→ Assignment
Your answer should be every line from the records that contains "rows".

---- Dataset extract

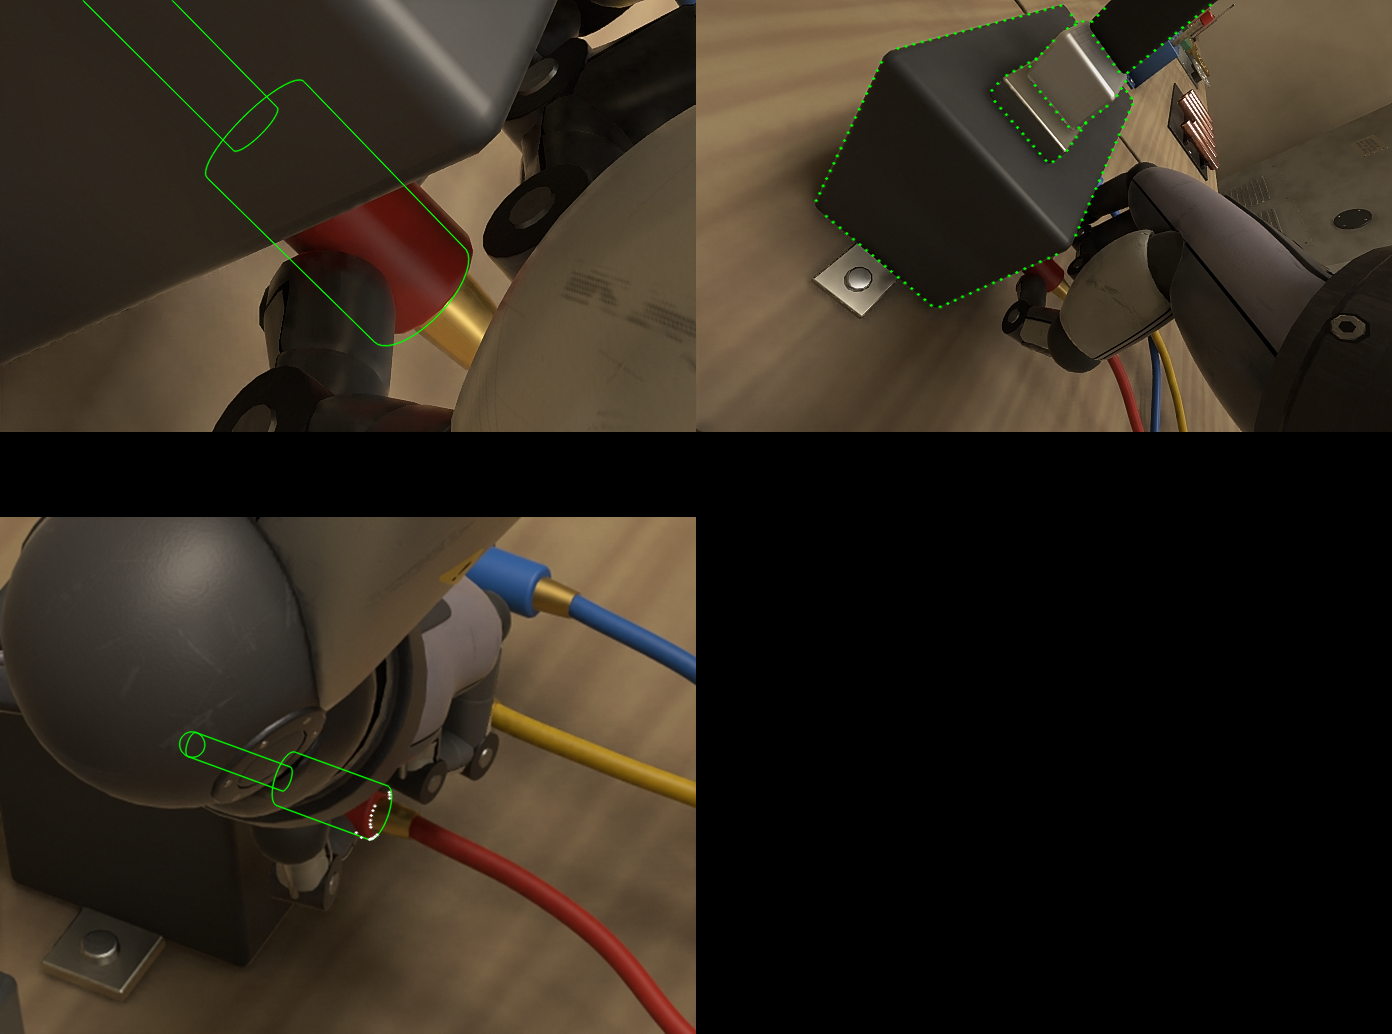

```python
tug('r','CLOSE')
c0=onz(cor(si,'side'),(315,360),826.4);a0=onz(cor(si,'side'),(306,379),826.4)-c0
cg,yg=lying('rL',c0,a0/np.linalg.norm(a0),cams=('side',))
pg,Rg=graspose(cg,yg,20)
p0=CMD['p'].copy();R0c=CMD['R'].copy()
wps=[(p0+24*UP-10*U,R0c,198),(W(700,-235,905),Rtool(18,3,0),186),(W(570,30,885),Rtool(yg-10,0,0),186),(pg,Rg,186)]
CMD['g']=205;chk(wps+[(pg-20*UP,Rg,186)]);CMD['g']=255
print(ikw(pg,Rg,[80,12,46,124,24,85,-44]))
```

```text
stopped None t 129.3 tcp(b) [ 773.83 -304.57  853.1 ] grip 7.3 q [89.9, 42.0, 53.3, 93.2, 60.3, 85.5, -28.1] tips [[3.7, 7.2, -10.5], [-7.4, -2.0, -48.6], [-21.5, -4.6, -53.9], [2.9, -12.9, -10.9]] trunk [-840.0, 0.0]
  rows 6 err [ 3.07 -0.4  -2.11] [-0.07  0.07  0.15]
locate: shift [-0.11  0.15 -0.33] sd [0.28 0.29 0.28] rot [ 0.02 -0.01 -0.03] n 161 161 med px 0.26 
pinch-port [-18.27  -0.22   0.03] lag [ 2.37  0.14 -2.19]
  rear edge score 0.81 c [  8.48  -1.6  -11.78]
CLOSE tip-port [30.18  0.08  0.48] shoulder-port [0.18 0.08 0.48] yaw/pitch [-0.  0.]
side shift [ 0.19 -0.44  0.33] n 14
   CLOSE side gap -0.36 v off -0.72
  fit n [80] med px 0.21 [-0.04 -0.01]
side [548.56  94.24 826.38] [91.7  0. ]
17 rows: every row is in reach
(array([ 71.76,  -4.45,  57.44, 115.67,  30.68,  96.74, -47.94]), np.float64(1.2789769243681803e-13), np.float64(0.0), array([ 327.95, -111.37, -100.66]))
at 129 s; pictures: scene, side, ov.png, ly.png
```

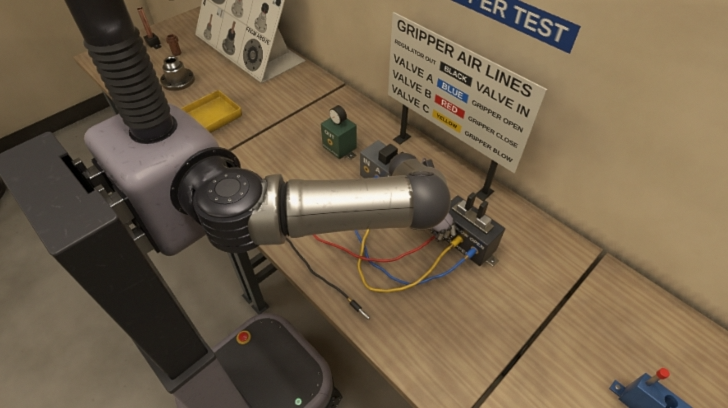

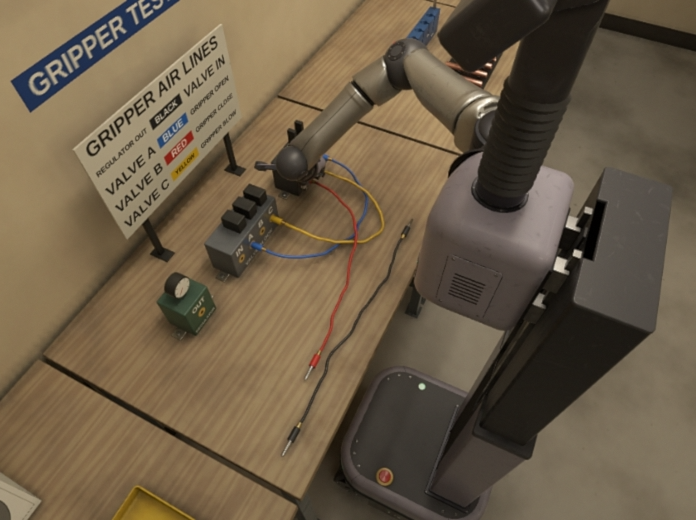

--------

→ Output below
  rows 6 err [ 3.07 -0.4  -2.11] [-0.07  0.07  0.15]
17 rows: every row is in reach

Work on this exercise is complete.